На жизнь в Риме ему присылали друзья, которых он просил собирать для него деньги «хотя в виде милостыни». «Я нищий и не стыжусь своего звания»[28]. Даже здесь, в рассказе о его жизни, эта фраза звучит совсем не смиренно, а гордо, словно он произносит её, в позе стоя над всеми. Так и было. После формального признания в бедности и горделивых слов о нищете он начинал вещать свои требования и условия, условия и требования, причём входил в такие подробности, которые заставляли предположить в нём расчёт и высокомерие. Даже любящих его людей эти письма шокировали, отталкивали. Он распоряжался своими друзьями так, словно их жизни ему принадлежали, а собственных забот они иметь не могли, будучи преданными такому высокому человеку, как он. Подробно расписывал, сколько раз в год и по каким числам они должны присылать ему деньги, которые они же должны собирать или отрывать от себя, свысока объяснял им, что ему нужно съездить в Лондон, не потому, что там дела, а просто – хочет съездить, а его желание священно. Говорил им, что на три года они должны взять на себя все его дела и заботы, общение с матушкой о деньгах и хлопоты о сёстрах, ибо ему надо быть освобождённым от всего этого, потому что он сейчас на горних кручах, в высоких помыслах, в думах о человечестве, в мыслях о России. Бог его помыслами руководит, а вы там внизу сами справитесь.
Так его возносило, заносило. Юморист, от шуток которого животики надорвёшь, «натуральная школа», сатирик с выдающимся даром «лепки лиц» – вот кем и чем его признавали. Разве это мало? Но в какой-то момент не мало даже, а – ничто. Что значат все им написанные слова перед бездной, которая открывается вдруг там, где была тёплая, молодая жизнь? Чичиков едет, Ноздрёв плутует, Собакевич косолапит, Акакий Акакиевич тенью в ночи крадётся по Невскому в своей шинели – а ты-то, их увидевший, их создавший, ты-то кто и ты-то где?

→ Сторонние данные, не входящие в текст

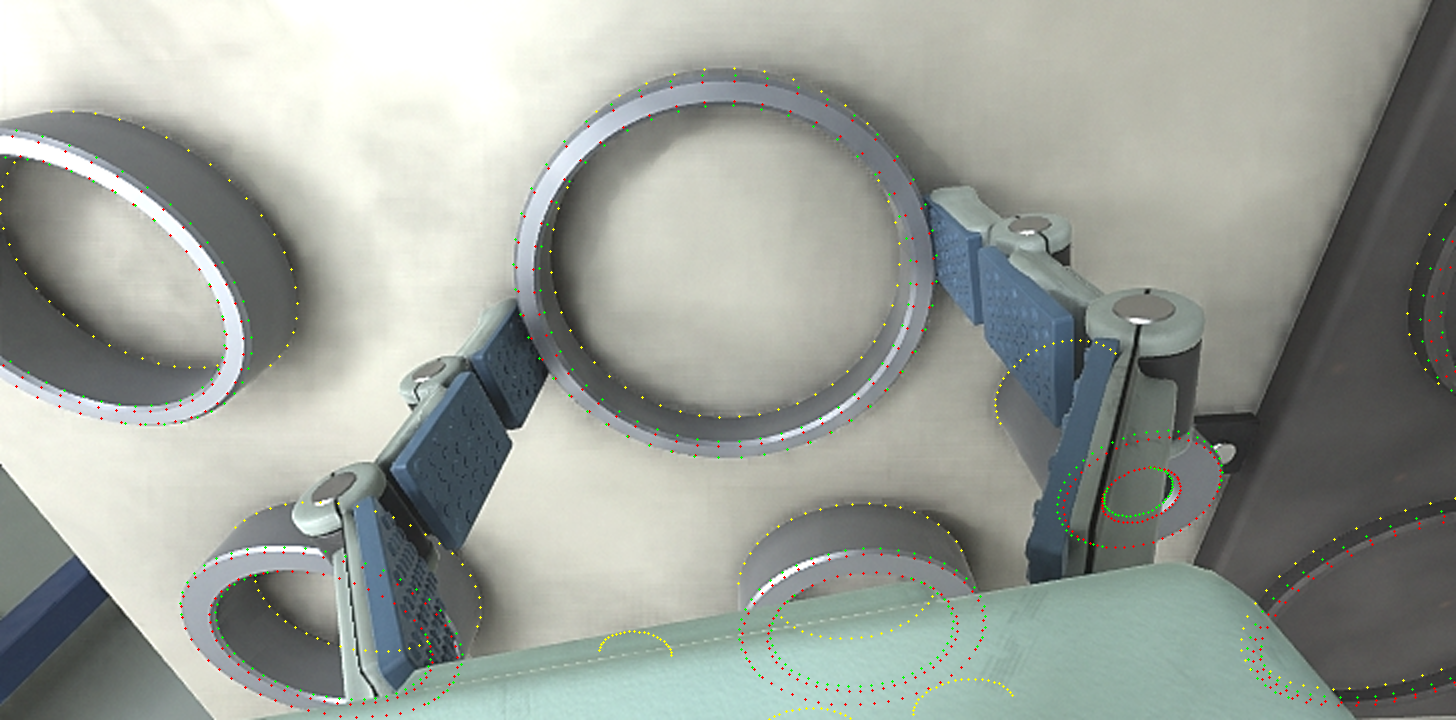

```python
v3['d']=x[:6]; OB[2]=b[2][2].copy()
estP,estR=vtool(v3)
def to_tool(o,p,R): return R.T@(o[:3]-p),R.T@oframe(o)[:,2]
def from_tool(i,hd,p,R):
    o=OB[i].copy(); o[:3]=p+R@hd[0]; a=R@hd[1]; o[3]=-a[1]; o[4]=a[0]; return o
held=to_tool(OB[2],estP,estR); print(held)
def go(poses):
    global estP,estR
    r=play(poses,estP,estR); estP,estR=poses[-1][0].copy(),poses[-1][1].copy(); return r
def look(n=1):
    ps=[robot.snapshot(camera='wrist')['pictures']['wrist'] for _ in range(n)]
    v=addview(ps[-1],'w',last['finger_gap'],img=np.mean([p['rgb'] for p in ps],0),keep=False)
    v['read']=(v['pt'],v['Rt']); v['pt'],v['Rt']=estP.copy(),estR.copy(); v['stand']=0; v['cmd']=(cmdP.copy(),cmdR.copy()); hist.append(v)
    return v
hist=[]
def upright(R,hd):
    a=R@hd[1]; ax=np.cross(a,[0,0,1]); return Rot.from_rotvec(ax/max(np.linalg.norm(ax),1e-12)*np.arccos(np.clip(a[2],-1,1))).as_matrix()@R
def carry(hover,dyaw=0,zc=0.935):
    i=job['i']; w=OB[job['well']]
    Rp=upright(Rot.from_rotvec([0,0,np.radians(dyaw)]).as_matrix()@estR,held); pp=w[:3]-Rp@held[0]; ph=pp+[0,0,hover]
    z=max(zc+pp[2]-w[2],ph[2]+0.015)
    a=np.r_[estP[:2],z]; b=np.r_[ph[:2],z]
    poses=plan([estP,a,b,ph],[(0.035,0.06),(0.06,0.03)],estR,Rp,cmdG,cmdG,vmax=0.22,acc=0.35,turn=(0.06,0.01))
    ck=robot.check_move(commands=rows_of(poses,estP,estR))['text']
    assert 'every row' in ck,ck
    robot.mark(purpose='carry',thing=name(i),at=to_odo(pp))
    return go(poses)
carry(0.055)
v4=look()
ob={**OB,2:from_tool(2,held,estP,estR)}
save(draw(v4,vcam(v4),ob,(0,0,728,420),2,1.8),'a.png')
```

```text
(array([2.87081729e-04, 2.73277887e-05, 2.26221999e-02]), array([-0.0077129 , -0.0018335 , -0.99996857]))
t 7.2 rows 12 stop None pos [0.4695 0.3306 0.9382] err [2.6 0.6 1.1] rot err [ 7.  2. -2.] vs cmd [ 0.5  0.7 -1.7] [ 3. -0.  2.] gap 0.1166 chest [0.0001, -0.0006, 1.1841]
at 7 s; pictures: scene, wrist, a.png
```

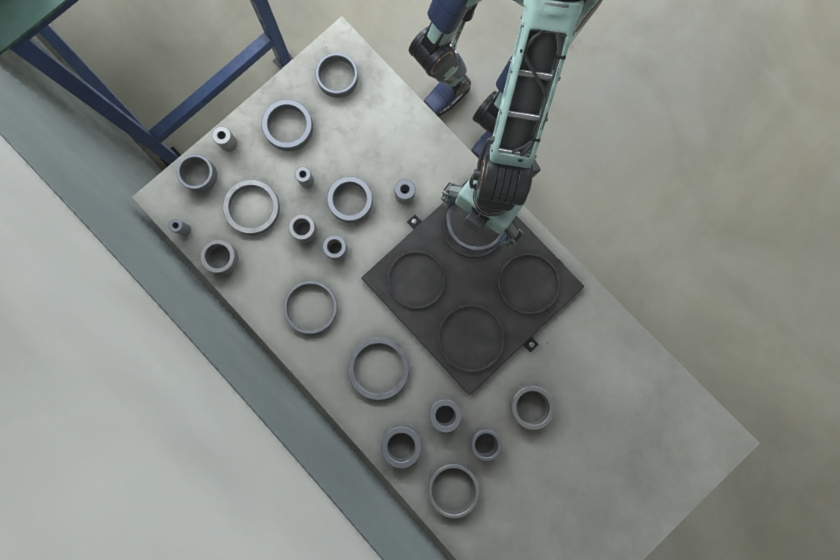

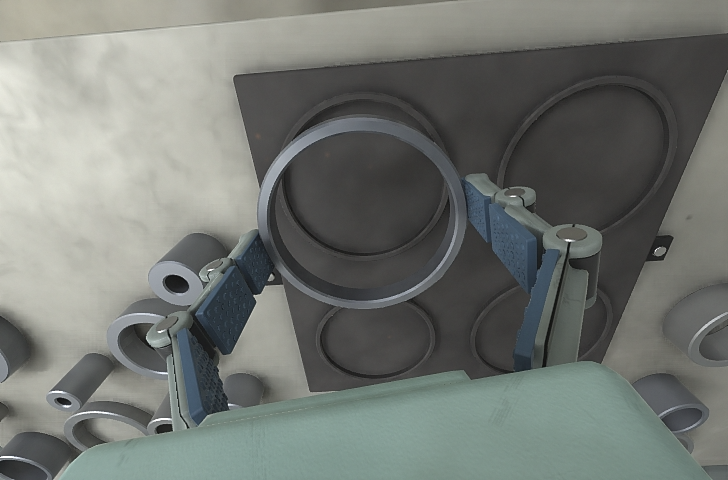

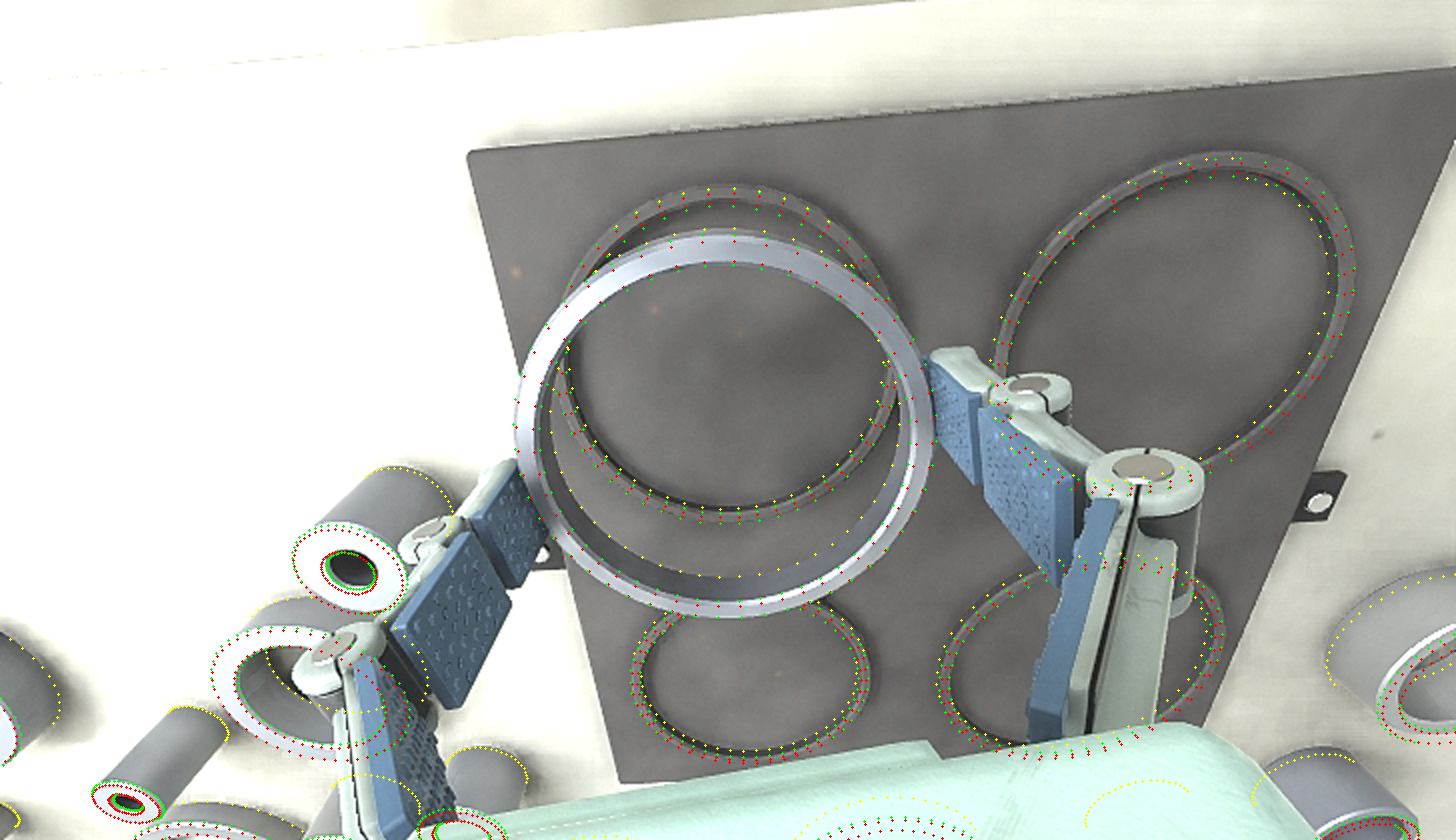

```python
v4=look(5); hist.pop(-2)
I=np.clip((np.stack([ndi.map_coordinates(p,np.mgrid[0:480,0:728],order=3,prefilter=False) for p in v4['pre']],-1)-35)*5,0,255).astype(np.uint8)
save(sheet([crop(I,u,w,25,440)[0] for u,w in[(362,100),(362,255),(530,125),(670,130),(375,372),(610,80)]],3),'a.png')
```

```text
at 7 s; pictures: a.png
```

В Риме, на роскошной вилле княгини Волконской, он проводил ночи, ухаживая за молодым графом Виельгорским, умиравшим от туберкулёза. Молодой человек воспитывался вместе с наследником престола, учился лучше него, был светел, ясен, скромен, усерден – и обречён. Сколько любви Гоголь дал ему в эти римские ночи, когда граф сидел в кресле – он уже почти не спал – и в открытые окна вдыхал запах своей последней весны. И с каждым днём всё ближе к смерти. Никто не знает, случайно или по умыслу покинул его Гоголь ровно на тот час, когда он умер. Покинул эту комнату с разобранной постелью, это кресло, этого человека с лихорадочным румянцем на щеках… Вернулся – его больше нет. О, что же делать, что за бездна!
С тех пор он не выносил вида страдания, вида болезни, запаха лекарств, смерти. Не выносил, потому что невыносимо! Когда приятель, живший с ним в одной квартире в Риме, заболел, он тут же съехал с квартиры.
Ещё в 1840 году, в письме С. Т. Аксакову из Рима, он заметил: «…сокровенные чувства как-то становятся пошлыми, когда облекаются в слова»[29]. Он, жизнь посвятивший слову, он, умевший словом создать картинку так, что она двигалась и жила, понял со страшной ясностью, что есть некая черта в жизни, за которой слова делаются пусты и не выражают ничего. «Мне страшно вспомнить обо всех моих мараньях. Они в роде грозных обвинителей являются глазам моим. Забвенья, долгого забвенья просит душа. И если бы появилась такая моль, которая бы съела внезапно все экземпляры “Ревизора”, а с ними “Арабески”, “Вечера” и всю прочую чепуху, и обо мне, в течение долгого времени, ни печатно, ни изустно не произносил никто ни слова, – я бы благодарил судьбу»[30].